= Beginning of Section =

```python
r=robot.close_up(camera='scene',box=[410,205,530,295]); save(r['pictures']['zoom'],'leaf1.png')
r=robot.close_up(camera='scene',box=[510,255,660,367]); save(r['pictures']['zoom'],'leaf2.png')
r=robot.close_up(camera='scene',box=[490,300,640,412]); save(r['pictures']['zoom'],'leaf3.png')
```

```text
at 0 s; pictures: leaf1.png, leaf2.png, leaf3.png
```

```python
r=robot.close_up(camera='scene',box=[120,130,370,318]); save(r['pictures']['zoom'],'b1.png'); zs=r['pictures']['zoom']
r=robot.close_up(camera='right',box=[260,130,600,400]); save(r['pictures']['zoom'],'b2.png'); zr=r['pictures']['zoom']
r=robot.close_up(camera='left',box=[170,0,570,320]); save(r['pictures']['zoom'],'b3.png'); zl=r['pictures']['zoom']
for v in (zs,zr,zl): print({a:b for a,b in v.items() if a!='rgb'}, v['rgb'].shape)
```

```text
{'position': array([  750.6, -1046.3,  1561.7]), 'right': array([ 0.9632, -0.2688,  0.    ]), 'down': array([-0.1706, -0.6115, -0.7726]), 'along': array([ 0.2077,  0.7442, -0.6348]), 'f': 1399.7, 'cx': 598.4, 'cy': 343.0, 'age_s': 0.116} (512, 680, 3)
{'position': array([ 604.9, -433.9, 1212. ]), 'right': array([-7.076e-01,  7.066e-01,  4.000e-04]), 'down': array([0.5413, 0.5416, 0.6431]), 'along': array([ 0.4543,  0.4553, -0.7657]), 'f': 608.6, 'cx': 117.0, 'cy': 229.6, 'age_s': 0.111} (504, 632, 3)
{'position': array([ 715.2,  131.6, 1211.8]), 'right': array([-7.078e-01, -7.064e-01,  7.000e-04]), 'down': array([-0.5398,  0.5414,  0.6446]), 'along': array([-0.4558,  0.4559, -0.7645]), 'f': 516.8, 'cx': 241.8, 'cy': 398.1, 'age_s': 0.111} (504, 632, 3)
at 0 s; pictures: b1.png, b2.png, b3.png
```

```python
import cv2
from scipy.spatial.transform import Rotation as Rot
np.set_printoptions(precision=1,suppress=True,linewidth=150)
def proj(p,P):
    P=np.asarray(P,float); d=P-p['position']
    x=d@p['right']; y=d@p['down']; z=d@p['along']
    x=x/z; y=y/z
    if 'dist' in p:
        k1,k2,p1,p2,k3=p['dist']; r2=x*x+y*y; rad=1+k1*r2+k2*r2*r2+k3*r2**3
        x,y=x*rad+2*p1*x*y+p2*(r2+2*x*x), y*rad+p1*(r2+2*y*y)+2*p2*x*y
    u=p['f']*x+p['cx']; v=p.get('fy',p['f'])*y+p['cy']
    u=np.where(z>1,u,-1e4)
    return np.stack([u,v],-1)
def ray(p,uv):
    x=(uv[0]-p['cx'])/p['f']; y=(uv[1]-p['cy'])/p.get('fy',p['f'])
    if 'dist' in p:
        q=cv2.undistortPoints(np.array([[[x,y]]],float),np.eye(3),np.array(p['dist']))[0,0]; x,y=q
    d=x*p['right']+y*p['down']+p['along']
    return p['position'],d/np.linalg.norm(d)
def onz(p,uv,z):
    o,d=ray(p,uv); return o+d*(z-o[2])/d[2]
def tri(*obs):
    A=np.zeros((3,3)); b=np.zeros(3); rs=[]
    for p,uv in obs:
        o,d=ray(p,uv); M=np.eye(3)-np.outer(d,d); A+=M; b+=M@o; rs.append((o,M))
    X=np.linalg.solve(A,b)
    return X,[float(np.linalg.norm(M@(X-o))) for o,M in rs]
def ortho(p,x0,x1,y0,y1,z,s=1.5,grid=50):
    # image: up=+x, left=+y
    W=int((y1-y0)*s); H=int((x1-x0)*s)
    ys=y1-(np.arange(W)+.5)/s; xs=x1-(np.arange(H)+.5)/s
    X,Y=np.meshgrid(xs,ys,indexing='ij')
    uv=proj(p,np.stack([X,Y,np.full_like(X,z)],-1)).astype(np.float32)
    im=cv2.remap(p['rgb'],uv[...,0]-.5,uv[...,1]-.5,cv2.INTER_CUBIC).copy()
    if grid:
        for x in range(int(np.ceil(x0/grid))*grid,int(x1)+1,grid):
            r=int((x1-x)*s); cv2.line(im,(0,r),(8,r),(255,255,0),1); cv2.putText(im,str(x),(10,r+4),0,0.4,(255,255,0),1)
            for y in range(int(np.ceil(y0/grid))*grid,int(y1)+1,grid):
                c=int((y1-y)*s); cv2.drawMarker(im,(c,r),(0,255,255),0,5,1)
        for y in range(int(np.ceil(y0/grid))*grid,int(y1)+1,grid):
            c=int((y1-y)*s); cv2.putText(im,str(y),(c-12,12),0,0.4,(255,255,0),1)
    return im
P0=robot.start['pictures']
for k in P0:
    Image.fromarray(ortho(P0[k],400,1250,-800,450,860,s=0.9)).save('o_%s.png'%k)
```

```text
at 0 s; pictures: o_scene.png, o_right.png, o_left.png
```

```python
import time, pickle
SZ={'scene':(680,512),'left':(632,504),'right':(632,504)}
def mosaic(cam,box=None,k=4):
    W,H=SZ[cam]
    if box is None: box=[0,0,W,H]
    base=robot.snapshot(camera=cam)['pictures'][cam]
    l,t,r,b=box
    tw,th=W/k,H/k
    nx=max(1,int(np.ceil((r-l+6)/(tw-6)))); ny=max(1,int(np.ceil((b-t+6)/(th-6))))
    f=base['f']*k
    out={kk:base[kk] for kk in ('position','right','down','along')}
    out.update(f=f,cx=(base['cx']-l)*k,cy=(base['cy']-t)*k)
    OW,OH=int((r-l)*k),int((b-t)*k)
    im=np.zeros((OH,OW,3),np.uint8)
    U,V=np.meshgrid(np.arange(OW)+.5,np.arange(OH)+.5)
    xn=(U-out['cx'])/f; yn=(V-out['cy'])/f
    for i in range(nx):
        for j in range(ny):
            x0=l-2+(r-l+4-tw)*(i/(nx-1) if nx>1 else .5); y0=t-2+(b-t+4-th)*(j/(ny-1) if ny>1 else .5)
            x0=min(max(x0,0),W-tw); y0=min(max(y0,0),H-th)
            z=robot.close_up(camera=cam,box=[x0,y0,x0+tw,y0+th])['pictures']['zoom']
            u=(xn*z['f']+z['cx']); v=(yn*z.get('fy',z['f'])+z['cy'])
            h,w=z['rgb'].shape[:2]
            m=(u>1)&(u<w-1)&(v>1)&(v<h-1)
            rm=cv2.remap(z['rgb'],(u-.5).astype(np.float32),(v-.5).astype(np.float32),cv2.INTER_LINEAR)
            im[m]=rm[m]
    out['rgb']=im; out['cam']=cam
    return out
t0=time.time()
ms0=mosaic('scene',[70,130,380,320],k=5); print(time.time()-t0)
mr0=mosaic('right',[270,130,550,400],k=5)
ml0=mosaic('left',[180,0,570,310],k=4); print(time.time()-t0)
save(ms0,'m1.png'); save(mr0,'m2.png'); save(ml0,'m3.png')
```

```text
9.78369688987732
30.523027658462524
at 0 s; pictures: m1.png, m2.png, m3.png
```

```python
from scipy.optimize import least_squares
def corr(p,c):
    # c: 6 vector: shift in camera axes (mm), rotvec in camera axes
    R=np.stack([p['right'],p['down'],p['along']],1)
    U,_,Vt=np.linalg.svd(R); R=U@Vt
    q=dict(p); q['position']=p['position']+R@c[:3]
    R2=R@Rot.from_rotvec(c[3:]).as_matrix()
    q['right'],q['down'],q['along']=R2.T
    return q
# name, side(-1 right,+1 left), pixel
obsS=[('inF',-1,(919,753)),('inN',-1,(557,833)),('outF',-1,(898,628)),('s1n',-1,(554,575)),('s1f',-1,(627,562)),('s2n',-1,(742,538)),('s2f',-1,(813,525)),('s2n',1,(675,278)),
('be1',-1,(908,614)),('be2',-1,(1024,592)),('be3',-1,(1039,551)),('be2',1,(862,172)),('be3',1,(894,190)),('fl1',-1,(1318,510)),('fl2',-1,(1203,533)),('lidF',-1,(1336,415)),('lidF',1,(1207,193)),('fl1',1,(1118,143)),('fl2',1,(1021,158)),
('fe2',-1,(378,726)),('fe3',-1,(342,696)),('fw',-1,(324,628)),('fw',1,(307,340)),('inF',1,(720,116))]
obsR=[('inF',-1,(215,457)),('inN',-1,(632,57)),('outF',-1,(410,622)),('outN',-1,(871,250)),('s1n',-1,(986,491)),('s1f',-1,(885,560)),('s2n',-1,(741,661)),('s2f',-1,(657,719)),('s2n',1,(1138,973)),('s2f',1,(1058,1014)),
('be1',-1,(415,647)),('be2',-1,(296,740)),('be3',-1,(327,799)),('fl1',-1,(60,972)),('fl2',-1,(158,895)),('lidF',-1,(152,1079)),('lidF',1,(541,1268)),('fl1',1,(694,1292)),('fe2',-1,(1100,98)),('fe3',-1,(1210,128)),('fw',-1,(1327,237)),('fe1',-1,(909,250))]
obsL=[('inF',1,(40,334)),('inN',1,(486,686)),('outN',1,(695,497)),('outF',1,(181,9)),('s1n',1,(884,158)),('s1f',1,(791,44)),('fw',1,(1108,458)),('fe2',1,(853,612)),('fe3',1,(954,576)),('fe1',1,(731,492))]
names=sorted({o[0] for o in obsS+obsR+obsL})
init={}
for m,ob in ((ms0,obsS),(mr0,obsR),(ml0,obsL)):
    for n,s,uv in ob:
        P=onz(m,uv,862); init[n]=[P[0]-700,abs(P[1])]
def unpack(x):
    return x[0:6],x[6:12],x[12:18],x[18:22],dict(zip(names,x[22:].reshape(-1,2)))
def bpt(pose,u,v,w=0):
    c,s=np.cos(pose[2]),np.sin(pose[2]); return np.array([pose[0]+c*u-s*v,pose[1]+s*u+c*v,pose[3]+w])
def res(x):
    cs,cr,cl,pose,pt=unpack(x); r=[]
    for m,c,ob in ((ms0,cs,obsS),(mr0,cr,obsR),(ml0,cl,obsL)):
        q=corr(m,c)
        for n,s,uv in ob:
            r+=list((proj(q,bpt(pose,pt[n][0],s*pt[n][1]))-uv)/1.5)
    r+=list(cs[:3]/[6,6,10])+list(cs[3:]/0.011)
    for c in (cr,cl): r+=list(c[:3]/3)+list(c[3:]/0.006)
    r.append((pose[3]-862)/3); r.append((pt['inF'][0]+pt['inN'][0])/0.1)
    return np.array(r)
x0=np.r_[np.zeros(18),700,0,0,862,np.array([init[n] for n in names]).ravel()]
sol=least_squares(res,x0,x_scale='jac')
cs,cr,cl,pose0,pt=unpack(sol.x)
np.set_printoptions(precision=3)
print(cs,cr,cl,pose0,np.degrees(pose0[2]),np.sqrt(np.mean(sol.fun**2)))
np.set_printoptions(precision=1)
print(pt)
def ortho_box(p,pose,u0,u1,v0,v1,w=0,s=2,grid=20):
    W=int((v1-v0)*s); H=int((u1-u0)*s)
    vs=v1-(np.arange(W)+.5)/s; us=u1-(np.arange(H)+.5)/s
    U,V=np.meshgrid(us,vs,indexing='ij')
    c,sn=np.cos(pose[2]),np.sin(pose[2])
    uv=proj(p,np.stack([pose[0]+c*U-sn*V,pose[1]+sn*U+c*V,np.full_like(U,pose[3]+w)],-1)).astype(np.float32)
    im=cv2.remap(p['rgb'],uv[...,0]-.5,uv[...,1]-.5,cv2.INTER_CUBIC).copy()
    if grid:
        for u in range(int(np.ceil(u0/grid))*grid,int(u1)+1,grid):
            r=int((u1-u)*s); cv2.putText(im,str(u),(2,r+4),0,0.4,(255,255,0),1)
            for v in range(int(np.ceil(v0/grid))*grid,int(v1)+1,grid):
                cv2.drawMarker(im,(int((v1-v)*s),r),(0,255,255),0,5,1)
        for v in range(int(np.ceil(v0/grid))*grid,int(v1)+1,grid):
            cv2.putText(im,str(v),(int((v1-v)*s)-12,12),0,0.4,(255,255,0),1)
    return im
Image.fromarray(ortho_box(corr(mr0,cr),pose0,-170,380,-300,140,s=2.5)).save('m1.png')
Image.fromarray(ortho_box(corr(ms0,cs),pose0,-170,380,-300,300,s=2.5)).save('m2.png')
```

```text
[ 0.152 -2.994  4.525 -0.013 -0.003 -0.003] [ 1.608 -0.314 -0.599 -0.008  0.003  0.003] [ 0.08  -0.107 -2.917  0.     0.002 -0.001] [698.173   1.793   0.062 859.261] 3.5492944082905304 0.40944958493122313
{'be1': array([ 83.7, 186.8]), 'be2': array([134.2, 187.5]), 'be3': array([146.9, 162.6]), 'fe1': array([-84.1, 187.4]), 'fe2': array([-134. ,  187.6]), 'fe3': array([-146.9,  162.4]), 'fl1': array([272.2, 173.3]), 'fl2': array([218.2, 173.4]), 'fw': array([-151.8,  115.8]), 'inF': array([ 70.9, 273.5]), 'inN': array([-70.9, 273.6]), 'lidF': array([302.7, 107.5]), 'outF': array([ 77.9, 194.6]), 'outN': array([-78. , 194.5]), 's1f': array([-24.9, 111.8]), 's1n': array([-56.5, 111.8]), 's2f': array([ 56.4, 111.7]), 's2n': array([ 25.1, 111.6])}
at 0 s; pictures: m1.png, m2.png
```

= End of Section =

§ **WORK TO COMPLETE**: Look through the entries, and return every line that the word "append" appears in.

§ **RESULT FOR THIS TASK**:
        o,d=ray(p,uv); M=np.eye(3)-np.outer(d,d); A+=M; b+=M@o; rs.append((o,M))
    r.append((pose[3]-862)/3); r.append((pt['inF'][0]+pt['inN'][0])/0.1)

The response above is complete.